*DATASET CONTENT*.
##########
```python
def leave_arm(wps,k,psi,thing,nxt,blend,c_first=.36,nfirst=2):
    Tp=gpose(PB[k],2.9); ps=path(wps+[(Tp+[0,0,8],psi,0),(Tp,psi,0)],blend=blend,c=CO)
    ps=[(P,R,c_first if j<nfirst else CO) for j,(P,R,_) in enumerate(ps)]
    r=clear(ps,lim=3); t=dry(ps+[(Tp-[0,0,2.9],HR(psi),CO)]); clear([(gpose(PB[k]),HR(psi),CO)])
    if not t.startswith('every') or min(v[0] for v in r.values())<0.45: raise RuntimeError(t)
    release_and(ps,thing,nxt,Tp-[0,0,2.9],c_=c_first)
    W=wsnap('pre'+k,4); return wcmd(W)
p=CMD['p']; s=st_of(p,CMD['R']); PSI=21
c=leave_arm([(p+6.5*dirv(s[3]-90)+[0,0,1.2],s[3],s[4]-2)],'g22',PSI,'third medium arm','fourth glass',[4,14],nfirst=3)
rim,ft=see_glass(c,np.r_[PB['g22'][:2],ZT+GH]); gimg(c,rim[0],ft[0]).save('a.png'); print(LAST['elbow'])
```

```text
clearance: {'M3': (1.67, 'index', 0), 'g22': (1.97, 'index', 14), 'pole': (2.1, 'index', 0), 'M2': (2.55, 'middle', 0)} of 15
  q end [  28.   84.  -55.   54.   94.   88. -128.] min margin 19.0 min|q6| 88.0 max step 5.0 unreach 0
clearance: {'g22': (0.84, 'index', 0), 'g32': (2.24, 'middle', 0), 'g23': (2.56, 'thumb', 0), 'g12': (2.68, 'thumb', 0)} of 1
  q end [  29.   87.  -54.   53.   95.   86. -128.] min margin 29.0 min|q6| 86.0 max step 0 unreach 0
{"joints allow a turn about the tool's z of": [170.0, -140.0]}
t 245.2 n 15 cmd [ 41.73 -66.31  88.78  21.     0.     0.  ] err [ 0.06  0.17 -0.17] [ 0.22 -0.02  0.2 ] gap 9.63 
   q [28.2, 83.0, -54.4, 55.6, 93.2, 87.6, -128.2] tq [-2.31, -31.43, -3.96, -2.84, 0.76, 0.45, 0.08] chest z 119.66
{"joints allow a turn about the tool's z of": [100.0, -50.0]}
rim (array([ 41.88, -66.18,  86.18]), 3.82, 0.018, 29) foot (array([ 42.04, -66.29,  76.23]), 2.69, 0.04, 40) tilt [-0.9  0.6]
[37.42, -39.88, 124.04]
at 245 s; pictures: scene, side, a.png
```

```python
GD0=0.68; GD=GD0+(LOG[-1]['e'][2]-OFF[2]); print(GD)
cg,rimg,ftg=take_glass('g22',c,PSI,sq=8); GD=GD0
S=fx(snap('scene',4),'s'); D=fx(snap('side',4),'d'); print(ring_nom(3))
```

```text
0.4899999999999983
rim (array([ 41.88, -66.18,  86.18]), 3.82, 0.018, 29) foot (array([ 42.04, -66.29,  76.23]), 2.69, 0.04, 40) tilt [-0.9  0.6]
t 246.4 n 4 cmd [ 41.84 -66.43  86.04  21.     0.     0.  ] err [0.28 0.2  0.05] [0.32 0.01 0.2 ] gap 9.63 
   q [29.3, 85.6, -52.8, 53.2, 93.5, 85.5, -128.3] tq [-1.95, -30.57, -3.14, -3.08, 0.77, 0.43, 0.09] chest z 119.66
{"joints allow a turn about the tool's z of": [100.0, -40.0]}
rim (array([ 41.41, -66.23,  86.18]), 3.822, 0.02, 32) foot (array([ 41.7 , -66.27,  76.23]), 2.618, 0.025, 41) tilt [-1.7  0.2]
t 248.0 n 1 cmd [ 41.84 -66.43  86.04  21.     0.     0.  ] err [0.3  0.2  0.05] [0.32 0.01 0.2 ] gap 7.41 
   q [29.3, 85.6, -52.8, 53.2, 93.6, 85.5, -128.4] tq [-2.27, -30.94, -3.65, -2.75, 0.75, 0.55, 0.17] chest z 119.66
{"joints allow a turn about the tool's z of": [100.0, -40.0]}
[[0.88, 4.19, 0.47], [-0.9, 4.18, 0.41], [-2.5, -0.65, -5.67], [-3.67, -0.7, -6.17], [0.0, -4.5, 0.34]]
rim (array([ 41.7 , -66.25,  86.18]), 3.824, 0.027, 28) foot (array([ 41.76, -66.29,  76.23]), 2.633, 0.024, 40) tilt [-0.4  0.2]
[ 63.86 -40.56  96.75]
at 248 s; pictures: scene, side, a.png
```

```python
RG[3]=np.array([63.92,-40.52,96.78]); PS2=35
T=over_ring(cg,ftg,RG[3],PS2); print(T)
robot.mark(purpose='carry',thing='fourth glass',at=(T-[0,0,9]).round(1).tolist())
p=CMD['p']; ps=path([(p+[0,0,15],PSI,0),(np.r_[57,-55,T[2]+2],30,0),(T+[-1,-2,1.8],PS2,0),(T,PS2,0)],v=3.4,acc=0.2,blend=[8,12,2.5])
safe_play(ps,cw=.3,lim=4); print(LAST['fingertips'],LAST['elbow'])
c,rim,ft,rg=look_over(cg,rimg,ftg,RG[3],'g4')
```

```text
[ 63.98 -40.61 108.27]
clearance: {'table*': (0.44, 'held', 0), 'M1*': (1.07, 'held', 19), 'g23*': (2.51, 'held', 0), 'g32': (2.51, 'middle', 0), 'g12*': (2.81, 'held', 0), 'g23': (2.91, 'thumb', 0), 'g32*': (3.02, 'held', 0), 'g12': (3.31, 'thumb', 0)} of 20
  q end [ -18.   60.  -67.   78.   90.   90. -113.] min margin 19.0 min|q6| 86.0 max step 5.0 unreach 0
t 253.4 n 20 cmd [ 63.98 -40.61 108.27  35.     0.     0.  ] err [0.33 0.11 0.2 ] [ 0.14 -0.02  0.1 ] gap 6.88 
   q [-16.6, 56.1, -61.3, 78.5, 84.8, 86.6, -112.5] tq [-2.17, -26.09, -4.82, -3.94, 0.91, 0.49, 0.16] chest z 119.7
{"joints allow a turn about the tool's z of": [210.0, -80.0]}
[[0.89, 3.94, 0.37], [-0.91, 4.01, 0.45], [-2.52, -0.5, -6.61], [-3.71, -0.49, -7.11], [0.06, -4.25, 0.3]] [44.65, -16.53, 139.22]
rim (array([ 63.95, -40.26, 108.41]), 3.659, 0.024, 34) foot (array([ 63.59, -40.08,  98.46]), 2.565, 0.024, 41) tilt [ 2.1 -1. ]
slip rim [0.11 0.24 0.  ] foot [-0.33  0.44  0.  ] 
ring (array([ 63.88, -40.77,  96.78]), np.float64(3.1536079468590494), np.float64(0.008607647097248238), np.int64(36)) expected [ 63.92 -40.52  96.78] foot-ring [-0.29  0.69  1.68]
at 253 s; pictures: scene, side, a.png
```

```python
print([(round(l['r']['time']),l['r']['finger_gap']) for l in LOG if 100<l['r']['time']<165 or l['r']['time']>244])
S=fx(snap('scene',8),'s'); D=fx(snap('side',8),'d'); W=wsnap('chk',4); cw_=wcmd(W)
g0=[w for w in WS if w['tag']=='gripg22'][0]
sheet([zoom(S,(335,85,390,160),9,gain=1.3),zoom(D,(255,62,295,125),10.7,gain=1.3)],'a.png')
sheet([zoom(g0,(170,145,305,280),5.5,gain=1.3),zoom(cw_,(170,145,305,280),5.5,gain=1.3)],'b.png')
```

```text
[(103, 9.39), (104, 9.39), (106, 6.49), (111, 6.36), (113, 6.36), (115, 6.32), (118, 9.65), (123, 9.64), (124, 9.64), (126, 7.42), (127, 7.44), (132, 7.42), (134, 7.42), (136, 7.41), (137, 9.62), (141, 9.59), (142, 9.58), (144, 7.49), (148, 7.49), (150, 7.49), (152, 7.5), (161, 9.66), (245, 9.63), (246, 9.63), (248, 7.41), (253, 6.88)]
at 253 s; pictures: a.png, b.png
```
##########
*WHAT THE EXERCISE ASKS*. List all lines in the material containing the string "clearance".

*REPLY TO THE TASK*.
clearance: {'M3': (1.67, 'index', 0), 'g22': (1.97, 'index', 14), 'pole': (2.1, 'index', 0), 'M2': (2.55, 'middle', 0)} of 15
clearance: {'g22': (0.84, 'index', 0), 'g32': (2.24, 'middle', 0), 'g23': (2.56, 'thumb', 0), 'g12': (2.68, 'thumb', 0)} of 1
clearance: {'table*': (0.44, 'held', 0), 'M1*': (1.07, 'held', 19), 'g23*': (2.51, 'held', 0), 'g32': (2.51, 'middle', 0), 'g12*': (2.81, 'held', 0), 'g23': (2.91, 'thumb', 0), 'g32*': (3.02, 'held', 0), 'g12': (3.31, 'thumb', 0)} of 20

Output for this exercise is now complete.